Le pays des VPN permanents
La conséquence la plus visible est devenue presque banale : le Gabon vit sous VPN. Des milliers d’internautes ont appris à contourner les restrictions pour accéder à leurs comptes, gérer leurs activités, communiquer avec leurs proches ou suivre l’actualité. Cette situation crée une absurdité institutionnelle : d’un côté, l’État restreint officiellement l’accès ; de l’autre, une partie de l’administration, des médias publics, des acteurs économiques et des citoyens continue d’utiliser les réseaux via des réseaux privés virtuels. Geoffroy Foumboula avait d’ailleurs pointé cette contradiction, estimant que plusieurs institutions et administrations continuaient d’émettre grâce aux VPN, tout en appelant à la levée de la suspension.
Cette économie du contournement fragilise tout le monde. Les citoyens les moins technophiles sont exclus. Les petits commerçants perdent de la visibilité. Les médias voient leur audience perturbée. Les familles de la diaspora doivent multiplier les astuces pour communiquer.
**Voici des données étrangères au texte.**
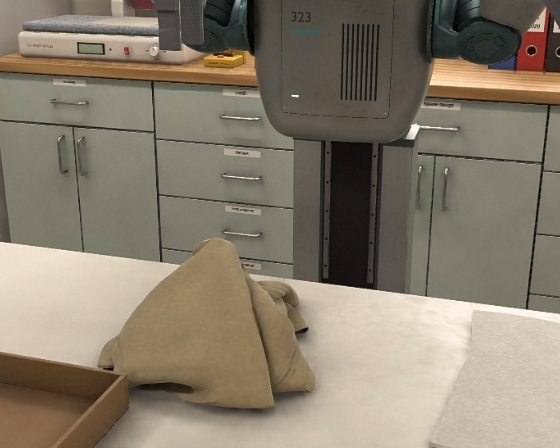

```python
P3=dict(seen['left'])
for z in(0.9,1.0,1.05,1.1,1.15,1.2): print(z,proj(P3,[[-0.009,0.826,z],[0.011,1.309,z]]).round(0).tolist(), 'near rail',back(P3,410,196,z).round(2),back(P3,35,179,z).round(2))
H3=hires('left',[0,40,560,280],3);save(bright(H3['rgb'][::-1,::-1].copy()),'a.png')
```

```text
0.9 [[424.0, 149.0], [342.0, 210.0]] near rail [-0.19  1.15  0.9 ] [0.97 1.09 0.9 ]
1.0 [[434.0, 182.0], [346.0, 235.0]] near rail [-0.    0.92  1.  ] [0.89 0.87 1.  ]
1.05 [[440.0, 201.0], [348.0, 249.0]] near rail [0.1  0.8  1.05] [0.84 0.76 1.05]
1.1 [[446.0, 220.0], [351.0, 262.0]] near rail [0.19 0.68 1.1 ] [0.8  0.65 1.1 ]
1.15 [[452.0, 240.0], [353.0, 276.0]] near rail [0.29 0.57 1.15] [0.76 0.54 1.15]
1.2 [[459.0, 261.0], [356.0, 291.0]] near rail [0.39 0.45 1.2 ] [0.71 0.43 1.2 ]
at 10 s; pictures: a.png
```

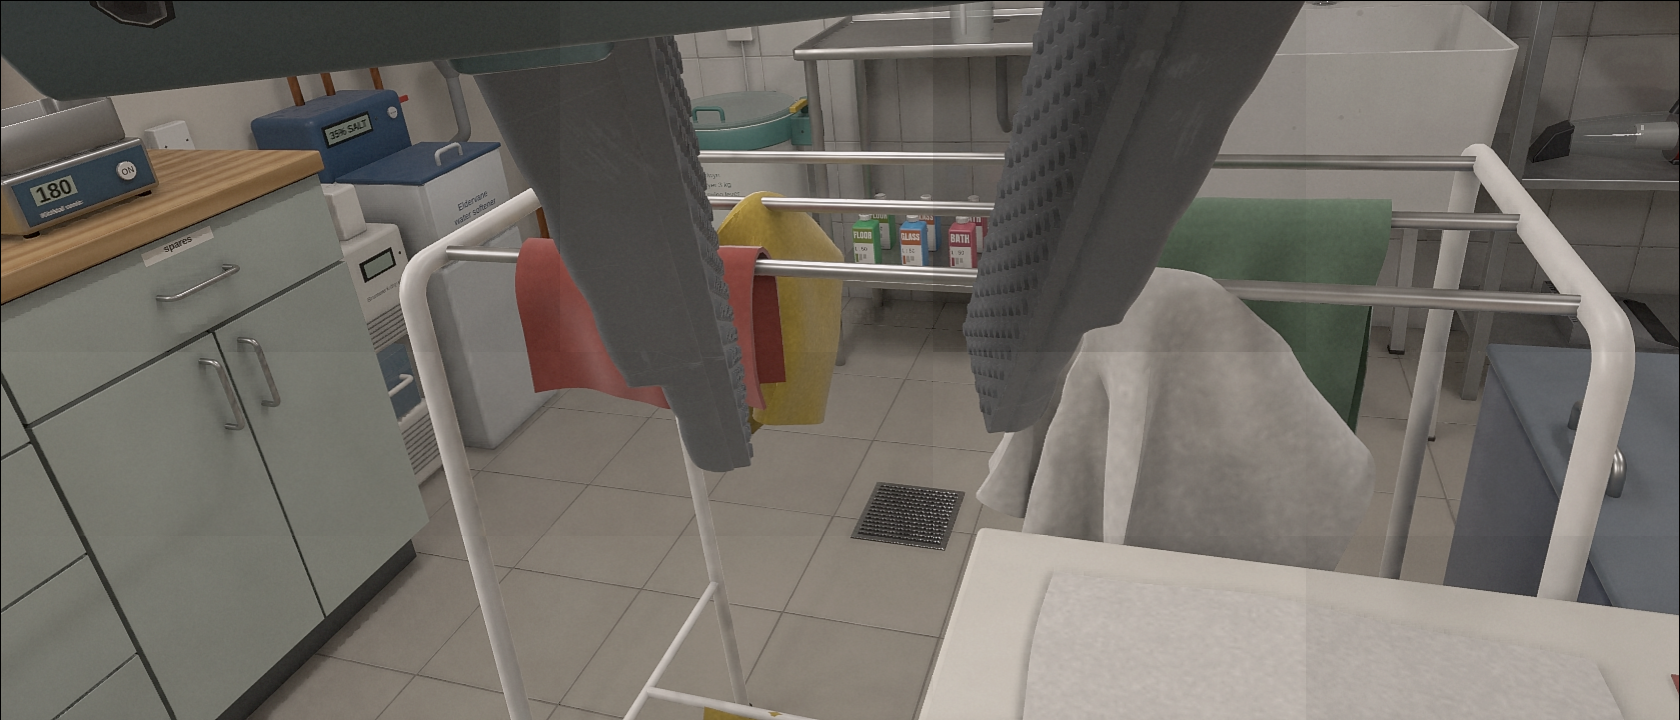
Les jeunes, qui vivent, travaillent, apprennent et créent sur ces plateformes, se retrouvent traités comme des mineurs numériques à qui l’on retire l’outil au lieu de sanctionner les abus ciblés. Le Gabon ne régule plus seulement ; il infantilise.
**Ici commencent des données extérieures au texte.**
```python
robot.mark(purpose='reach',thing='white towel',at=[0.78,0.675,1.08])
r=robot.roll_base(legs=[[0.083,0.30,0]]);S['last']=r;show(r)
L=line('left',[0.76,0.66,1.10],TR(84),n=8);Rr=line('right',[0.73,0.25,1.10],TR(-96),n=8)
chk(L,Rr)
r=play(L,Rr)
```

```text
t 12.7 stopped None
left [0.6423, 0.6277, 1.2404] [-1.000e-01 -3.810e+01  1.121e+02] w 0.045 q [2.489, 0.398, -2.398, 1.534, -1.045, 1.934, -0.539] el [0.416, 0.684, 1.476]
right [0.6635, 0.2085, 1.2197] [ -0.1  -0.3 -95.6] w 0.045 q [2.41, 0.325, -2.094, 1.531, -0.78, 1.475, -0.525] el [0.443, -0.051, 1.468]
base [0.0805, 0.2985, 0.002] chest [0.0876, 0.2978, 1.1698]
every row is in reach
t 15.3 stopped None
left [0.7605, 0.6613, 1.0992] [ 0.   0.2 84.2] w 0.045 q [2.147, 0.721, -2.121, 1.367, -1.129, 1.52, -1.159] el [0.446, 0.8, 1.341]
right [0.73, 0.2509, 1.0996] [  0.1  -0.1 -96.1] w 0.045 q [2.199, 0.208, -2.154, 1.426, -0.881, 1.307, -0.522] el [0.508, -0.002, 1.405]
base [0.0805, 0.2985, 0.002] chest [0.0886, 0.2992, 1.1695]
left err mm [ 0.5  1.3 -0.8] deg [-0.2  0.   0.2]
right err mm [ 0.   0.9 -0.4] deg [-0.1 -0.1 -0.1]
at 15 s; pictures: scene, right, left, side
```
Une marque politique qui colle à la Ve République
Le plus lourd symbole est là. Oligui Nguema avait promis de rompre avec les pratiques liberticides associées à l’ancien système. Il avait bâti une partie de sa légitimité sur la promesse d’un Gabon restauré, plus digne, plus juste et plus libre. Or, 145 jours après la suspension des réseaux sociaux, la Ve République porte déjà une marque préoccupante : celle d’un pouvoir qui demande la confiance du peuple tout en limitant durablement l’un de ses principaux espaces d’expression.
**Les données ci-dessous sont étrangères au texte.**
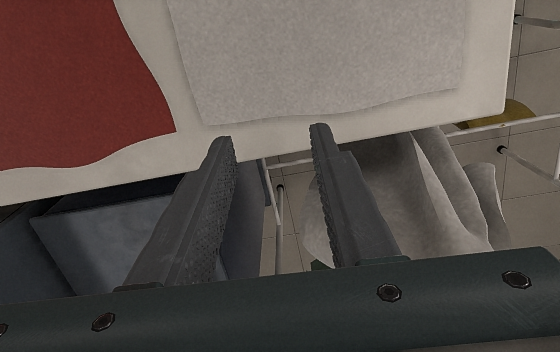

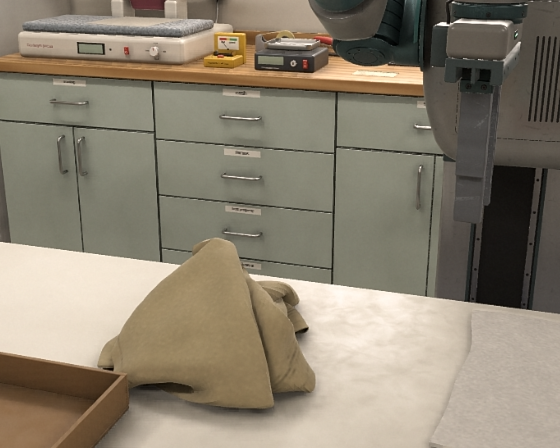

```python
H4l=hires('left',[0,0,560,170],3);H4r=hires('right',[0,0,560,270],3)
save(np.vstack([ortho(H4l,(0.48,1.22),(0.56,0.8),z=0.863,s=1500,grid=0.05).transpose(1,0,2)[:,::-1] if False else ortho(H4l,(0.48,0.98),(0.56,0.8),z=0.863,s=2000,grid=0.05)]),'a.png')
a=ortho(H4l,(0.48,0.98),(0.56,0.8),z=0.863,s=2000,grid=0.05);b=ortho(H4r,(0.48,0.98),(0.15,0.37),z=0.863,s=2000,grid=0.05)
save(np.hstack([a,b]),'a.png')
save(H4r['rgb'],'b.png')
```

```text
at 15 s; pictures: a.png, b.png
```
La coupure prolongée des réseaux sociaux n’est donc plus un simple incident administratif. Elle devient un test politique. Elle dit quelque chose du rapport du nouveau pouvoir à la critique, aux contre-pouvoirs, aux citoyens connectés et à la liberté d’expression. Un État peut combattre la diffamation, les appels à la haine, le cyberharcèlement et la désinformation sans couper durablement l’accès de tout un pays aux plateformes numériques. La vraie autorité consiste à sanctionner les abus, pas à priver collectivement les citoyens d’un outil de parole.
Une liberté suspendue dans l’indifférence
Après 145 jours, le silence des contre-pouvoirs est presque aussi préoccupant que la suspension elle-même. Dans une démocratie vivante, une telle restriction aurait dû provoquer des questions parlementaires répétées, des recours, des auditions publiques, des prises de position claires des partis, des syndicats, des organisations de défense des droits et des institutions indépendantes. Au Gabon, le sujet semble glisser dans l’habitude, comme si la privation numérique était devenue un mal nécessaire.
Reste une évidence : un pays ne peut pas prétendre moderniser ses institutions tout en maintenant ses citoyens sous assistance VPN. Il ne peut pas parler de dignité retrouvée en privant les Gabonais d’un droit devenu central dans la vie contemporaine : accéder librement aux espaces numériques, sous réserve du respect de la loi. La question n’est plus seulement de savoir quand les réseaux sociaux seront rétablis. Elle est de savoir pourquoi, dans le Gabon d’Oligui Nguema, 145 jours de privation semblent inquiéter si peu ceux qui devraient défendre les libertés.